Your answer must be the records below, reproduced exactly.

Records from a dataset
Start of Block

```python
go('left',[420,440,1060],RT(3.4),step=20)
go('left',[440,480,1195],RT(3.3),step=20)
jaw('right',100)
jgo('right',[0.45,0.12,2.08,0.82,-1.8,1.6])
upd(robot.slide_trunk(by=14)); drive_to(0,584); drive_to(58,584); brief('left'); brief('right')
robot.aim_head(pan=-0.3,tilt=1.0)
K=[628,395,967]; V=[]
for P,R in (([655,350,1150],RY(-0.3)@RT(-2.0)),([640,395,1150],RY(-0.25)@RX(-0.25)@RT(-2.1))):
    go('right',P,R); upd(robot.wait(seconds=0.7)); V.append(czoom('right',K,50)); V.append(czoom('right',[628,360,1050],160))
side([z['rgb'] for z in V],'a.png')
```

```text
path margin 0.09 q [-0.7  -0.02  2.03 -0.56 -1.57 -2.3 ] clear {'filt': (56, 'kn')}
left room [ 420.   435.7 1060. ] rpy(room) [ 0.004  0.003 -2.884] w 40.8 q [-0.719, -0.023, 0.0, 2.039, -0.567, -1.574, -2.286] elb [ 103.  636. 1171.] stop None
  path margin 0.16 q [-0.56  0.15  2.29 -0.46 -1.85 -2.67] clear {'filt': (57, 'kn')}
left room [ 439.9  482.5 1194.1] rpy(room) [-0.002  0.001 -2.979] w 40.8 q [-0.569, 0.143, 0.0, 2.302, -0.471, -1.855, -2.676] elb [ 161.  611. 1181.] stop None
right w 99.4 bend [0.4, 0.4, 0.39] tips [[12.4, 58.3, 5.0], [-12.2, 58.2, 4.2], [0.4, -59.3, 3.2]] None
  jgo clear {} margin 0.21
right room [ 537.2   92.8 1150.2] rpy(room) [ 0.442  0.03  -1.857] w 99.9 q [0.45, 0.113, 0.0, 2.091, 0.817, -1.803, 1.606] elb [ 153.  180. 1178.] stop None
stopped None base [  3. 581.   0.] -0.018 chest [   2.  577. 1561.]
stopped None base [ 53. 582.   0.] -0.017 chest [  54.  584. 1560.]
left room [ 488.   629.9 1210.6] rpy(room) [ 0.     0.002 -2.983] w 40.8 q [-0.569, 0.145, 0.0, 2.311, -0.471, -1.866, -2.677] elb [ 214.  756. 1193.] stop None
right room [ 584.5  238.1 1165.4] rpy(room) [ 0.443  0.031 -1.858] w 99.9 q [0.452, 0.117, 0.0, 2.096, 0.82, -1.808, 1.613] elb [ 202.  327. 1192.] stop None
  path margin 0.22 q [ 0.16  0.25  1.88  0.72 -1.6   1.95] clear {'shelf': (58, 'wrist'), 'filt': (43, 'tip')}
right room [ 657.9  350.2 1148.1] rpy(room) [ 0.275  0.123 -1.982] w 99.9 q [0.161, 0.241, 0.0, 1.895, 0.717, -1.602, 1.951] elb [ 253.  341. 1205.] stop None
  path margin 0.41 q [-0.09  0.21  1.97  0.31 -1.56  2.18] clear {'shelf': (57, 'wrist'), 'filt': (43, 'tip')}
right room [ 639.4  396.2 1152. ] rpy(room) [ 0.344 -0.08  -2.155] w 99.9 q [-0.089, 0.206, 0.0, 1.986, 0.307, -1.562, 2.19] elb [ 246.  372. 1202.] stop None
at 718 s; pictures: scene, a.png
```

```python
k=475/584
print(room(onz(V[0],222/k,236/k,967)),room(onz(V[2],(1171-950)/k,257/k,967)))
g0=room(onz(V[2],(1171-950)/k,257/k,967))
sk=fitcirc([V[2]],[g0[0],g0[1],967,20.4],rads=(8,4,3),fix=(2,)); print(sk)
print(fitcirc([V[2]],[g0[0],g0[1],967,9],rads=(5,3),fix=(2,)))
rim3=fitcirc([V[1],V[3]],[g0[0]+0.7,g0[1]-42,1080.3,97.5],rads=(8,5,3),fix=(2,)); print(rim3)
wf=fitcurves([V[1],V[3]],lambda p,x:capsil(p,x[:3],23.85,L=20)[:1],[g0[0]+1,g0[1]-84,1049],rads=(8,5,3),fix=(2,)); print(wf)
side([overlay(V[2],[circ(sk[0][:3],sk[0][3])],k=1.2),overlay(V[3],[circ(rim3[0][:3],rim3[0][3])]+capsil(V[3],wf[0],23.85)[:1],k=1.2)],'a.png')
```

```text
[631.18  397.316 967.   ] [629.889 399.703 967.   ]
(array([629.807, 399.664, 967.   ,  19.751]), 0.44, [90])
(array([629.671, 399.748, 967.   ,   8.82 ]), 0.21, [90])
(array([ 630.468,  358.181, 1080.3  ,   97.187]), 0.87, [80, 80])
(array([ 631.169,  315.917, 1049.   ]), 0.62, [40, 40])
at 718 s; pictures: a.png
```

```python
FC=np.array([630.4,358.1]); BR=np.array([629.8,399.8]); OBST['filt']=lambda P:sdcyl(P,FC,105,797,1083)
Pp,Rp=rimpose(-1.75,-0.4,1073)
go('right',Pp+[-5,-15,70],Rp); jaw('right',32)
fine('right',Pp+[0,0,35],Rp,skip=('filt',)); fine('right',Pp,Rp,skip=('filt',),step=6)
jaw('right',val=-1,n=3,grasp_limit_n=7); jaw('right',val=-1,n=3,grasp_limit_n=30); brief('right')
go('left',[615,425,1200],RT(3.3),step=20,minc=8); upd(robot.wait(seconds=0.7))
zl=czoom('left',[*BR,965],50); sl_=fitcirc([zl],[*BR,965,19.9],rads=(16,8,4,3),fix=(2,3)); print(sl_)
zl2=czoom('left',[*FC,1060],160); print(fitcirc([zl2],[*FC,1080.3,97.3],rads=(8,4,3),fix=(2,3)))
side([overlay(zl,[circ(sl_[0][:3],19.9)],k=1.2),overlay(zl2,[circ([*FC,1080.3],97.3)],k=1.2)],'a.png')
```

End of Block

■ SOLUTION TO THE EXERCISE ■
```python
go('left',[420,440,1060],RT(3.4),step=20)
go('left',[440,480,1195],RT(3.3),step=20)
jaw('right',100)
jgo('right',[0.45,0.12,2.08,0.82,-1.8,1.6])
upd(robot.slide_trunk(by=14)); drive_to(0,584); drive_to(58,584); brief('left'); brief('right')
robot.aim_head(pan=-0.3,tilt=1.0)
K=[628,395,967]; V=[]
for P,R in (([655,350,1150],RY(-0.3)@RT(-2.0)),([640,395,1150],RY(-0.25)@RX(-0.25)@RT(-2.1))):
    go('right',P,R); upd(robot.wait(seconds=0.7)); V.append(czoom('right',K,50)); V.append(czoom('right',[628,360,1050],160))
side([z['rgb'] for z in V],'a.png')
```

```text
path margin 0.09 q [-0.7  -0.02  2.03 -0.56 -1.57 -2.3 ] clear {'filt': (56, 'kn')}
left room [ 420.   435.7 1060. ] rpy(room) [ 0.004  0.003 -2.884] w 40.8 q [-0.719, -0.023, 0.0, 2.039, -0.567, -1.574, -2.286] elb [ 103.  636. 1171.] stop None
  path margin 0.16 q [-0.56  0.15  2.29 -0.46 -1.85 -2.67] clear {'filt': (57, 'kn')}
left room [ 439.9  482.5 1194.1] rpy(room) [-0.002  0.001 -2.979] w 40.8 q [-0.569, 0.143, 0.0, 2.302, -0.471, -1.855, -2.676] elb [ 161.  611. 1181.] stop None
right w 99.4 bend [0.4, 0.4, 0.39] tips [[12.4, 58.3, 5.0], [-12.2, 58.2, 4.2], [0.4, -59.3, 3.2]] None
  jgo clear {} margin 0.21
right room [ 537.2   92.8 1150.2] rpy(room) [ 0.442  0.03  -1.857] w 99.9 q [0.45, 0.113, 0.0, 2.091, 0.817, -1.803, 1.606] elb [ 153.  180. 1178.] stop None
stopped None base [  3. 581.   0.] -0.018 chest [   2.  577. 1561.]
stopped None base [ 53. 582.   0.] -0.017 chest [  54.  584. 1560.]
left room [ 488.   629.9 1210.6] rpy(room) [ 0.     0.002 -2.983] w 40.8 q [-0.569, 0.145, 0.0, 2.311, -0.471, -1.866, -2.677] elb [ 214.  756. 1193.] stop None
right room [ 584.5  238.1 1165.4] rpy(room) [ 0.443  0.031 -1.858] w 99.9 q [0.452, 0.117, 0.0, 2.096, 0.82, -1.808, 1.613] elb [ 202.  327. 1192.] stop None
  path margin 0.22 q [ 0.16  0.25  1.88  0.72 -1.6   1.95] clear {'shelf': (58, 'wrist'), 'filt': (43, 'tip')}
right room [ 657.9  350.2 1148.1] rpy(room) [ 0.275  0.123 -1.982] w 99.9 q [0.161, 0.241, 0.0, 1.895, 0.717, -1.602, 1.951] elb [ 253.  341. 1205.] stop None
  path margin 0.41 q [-0.09  0.21  1.97  0.31 -1.56  2.18] clear {'shelf': (57, 'wrist'), 'filt': (43, 'tip')}
right room [ 639.4  396.2 1152. ] rpy(room) [ 0.344 -0.08  -2.155] w 99.9 q [-0.089, 0.206, 0.0, 1.986, 0.307, -1.562, 2.19] elb [ 246.  372. 1202.] stop None
at 718 s; pictures: scene, a.png
```

```python
k=475/584
print(room(onz(V[0],222/k,236/k,967)),room(onz(V[2],(1171-950)/k,257/k,967)))
g0=room(onz(V[2],(1171-950)/k,257/k,967))
sk=fitcirc([V[2]],[g0[0],g0[1],967,20.4],rads=(8,4,3),fix=(2,)); print(sk)
print(fitcirc([V[2]],[g0[0],g0[1],967,9],rads=(5,3),fix=(2,)))
rim3=fitcirc([V[1],V[3]],[g0[0]+0.7,g0[1]-42,1080.3,97.5],rads=(8,5,3),fix=(2,)); print(rim3)
wf=fitcurves([V[1],V[3]],lambda p,x:capsil(p,x[:3],23.85,L=20)[:1],[g0[0]+1,g0[1]-84,1049],rads=(8,5,3),fix=(2,)); print(wf)
side([overlay(V[2],[circ(sk[0][:3],sk[0][3])],k=1.2),overlay(V[3],[circ(rim3[0][:3],rim3[0][3])]+capsil(V[3],wf[0],23.85)[:1],k=1.2)],'a.png')
```

```text
[631.18  397.316 967.   ] [629.889 399.703 967.   ]
(array([629.807, 399.664, 967.   ,  19.751]), 0.44, [90])
(array([629.671, 399.748, 967.   ,   8.82 ]), 0.21, [90])
(array([ 630.468,  358.181, 1080.3  ,   97.187]), 0.87, [80, 80])
(array([ 631.169,  315.917, 1049.   ]), 0.62, [40, 40])
at 718 s; pictures: a.png
```

```python
FC=np.array([630.4,358.1]); BR=np.array([629.8,399.8]); OBST['filt']=lambda P:sdcyl(P,FC,105,797,1083)
Pp,Rp=rimpose(-1.75,-0.4,1073)
go('right',Pp+[-5,-15,70],Rp); jaw('right',32)
fine('right',Pp+[0,0,35],Rp,skip=('filt',)); fine('right',Pp,Rp,skip=('filt',),step=6)
jaw('right',val=-1,n=3,grasp_limit_n=7); jaw('right',val=-1,n=3,grasp_limit_n=30); brief('right')
go('left',[615,425,1200],RT(3.3),step=20,minc=8); upd(robot.wait(seconds=0.7))
zl=czoom('left',[*BR,965],50); sl_=fitcirc([zl],[*BR,965,19.9],rads=(16,8,4,3),fix=(2,3)); print(sl_)
zl2=czoom('left',[*FC,1060],160); print(fitcirc([zl2],[*FC,1080.3,97.3],rads=(8,4,3),fix=(2,3)))
side([overlay(zl,[circ(sl_[0][:3],19.9)],k=1.2),overlay(zl2,[circ([*FC,1080.3],97.3)],k=1.2)],'a.png')
```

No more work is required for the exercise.